Miller: He was the head of the entire Manhattan Project.

Andre: He was, he was. But we had Matthias here and from all accounts, Matthias was also a very methodical man, but a very likable man who made sure that things got done the way they were supposed to get done, but that people weren’t lost in the process.

Now, of course, my favorite person to talk about is Leona Woods Marshall, at the time. Later on, she marries Doctor Libby after she divorces Marshall. But when she was here, she called herself a babysitter of the reactor. In just a little while, we’ll take a walk into the control room, and I’d love to tell you a little bit more about her because she was here the day the reactor came up to power or went critical for the very first time. And she was confident, but yet also in awe of the entire process.

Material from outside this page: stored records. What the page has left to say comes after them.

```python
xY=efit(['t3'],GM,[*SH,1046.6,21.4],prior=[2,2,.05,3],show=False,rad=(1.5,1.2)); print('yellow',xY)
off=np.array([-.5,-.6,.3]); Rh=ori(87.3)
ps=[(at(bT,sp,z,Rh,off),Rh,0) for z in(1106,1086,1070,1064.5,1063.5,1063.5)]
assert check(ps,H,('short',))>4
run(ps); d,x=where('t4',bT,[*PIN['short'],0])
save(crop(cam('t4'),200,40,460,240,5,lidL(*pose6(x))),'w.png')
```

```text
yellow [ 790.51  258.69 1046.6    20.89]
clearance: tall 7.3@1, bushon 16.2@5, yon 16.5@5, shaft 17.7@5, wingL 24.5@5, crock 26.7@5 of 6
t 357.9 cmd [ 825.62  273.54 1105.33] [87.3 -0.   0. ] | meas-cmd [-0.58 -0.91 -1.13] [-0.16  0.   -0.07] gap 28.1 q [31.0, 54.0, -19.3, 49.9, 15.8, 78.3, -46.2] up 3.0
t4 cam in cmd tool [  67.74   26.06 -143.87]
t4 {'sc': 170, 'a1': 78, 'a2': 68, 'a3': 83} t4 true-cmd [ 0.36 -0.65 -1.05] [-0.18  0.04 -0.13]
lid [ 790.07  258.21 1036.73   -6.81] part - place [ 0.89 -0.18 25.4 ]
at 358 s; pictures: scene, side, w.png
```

Miller: Should we see the control room?

Andre: Sure. We’re on our way to the control room and on the way there, there’s a little poster of Leona. You have to consider the times. Back at that time frame, they couldn’t even conceive that a woman would be working here. So they didn’t have a women’s restroom facility. When Leona wrote her book called “The Uranium People,” she was pretty casual about the whole thing. She said, “They didn’t need to give me a restroom. I could just go out the back door, there’s 10,000 sagebrush. I can just go back there.” But fortunately for her, the government decided she really did need a restroom and they refurbished one of the men’s rooms.

So now we’re entering the control room and the first thing that hits you here is there are so many knobs, dials, and it just has this real industrial feel. You wonder how can anybody know what all of these are for?

Miller: You also hope that they do know. [Laughter]

Andre: Exactly.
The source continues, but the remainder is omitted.